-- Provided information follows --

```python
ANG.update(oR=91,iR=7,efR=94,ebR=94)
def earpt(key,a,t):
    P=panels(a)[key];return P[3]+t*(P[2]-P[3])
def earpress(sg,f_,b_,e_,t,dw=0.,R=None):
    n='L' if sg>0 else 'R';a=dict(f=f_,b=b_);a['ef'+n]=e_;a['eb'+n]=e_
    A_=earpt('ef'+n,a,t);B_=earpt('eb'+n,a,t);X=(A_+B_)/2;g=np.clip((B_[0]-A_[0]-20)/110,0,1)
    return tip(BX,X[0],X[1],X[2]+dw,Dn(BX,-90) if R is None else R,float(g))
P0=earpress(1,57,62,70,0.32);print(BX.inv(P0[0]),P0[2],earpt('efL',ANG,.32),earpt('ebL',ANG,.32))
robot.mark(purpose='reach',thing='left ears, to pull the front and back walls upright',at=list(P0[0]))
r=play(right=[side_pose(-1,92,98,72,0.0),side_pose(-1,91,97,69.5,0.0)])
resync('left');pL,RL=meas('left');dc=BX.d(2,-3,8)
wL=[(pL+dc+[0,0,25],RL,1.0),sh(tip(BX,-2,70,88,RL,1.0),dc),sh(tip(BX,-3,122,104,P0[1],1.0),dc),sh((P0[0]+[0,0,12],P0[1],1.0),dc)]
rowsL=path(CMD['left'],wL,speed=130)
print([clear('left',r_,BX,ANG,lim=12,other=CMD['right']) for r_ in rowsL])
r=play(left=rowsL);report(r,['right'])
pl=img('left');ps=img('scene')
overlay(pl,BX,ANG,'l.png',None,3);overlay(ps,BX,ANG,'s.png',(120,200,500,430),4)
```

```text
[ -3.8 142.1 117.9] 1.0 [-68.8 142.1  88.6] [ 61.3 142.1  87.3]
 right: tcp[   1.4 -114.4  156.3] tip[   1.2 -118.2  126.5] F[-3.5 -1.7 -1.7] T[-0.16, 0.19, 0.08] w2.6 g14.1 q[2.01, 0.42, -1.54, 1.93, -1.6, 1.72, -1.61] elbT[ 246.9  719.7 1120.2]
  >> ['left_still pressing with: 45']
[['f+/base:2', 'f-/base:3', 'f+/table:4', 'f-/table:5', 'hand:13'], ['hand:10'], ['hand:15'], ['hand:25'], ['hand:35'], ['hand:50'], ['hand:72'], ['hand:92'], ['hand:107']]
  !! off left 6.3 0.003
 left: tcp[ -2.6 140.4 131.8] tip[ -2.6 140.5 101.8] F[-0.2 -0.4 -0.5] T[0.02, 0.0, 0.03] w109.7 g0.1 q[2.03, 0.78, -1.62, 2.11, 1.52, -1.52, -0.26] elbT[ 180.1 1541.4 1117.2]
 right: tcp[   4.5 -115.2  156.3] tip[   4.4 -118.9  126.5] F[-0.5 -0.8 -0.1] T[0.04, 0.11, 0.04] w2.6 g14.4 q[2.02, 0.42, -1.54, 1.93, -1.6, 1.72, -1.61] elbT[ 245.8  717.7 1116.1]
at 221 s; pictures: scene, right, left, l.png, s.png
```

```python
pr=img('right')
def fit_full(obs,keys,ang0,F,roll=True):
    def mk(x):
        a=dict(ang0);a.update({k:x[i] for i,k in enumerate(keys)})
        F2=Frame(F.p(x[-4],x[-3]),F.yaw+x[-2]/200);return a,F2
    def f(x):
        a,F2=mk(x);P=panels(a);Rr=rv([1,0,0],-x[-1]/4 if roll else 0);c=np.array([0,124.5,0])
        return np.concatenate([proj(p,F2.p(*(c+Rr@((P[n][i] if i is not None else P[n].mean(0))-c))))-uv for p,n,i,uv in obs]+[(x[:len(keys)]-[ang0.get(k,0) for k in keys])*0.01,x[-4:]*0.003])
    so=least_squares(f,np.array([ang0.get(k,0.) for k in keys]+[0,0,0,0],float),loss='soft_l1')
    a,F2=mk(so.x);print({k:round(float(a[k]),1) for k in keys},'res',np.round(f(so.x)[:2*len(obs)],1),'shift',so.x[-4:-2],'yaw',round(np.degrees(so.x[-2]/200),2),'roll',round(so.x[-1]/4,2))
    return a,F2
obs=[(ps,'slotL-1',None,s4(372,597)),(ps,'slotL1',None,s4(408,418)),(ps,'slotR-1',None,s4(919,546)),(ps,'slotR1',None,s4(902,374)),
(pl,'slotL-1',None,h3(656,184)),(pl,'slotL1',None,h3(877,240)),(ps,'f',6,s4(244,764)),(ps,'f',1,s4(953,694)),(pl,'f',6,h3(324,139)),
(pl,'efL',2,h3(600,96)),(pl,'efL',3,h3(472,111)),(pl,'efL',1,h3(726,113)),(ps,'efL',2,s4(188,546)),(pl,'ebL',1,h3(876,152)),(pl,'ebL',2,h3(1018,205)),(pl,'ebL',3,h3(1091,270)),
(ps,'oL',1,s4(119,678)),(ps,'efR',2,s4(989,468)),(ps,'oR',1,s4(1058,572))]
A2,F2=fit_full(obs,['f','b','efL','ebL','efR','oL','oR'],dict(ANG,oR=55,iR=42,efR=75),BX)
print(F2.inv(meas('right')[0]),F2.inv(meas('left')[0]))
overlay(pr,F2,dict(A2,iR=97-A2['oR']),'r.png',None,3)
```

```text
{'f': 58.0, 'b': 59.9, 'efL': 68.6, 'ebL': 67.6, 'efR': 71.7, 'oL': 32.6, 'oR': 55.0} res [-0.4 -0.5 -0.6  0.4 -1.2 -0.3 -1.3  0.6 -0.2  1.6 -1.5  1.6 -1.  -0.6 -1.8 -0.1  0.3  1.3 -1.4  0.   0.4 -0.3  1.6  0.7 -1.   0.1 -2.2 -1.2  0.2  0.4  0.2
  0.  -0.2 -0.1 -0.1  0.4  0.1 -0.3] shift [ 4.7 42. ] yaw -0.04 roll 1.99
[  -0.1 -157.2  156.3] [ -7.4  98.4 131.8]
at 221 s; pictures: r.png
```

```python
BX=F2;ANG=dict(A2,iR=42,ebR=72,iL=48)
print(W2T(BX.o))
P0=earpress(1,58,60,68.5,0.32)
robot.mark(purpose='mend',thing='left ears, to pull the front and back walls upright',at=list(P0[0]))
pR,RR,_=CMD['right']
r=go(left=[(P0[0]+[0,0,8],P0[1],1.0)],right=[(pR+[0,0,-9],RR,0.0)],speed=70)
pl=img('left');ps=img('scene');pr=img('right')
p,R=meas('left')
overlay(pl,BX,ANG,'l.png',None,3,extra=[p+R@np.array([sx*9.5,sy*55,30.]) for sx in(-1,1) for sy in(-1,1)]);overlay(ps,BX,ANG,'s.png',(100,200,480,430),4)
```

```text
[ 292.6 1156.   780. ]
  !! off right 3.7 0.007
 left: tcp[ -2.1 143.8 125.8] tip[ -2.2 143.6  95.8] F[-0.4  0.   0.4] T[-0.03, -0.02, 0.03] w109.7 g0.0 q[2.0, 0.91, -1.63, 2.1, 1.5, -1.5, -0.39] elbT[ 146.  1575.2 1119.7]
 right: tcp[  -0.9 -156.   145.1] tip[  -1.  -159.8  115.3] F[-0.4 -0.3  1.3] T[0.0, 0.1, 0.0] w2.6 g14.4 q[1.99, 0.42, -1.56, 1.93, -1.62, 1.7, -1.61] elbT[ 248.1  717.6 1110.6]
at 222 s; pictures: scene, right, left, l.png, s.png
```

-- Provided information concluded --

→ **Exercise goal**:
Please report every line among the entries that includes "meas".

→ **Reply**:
resync('left');pL,RL=meas('left');dc=BX.d(2,-3,8)
print(F2.inv(meas('right')[0]),F2.inv(meas('left')[0]))
p,R=meas('left')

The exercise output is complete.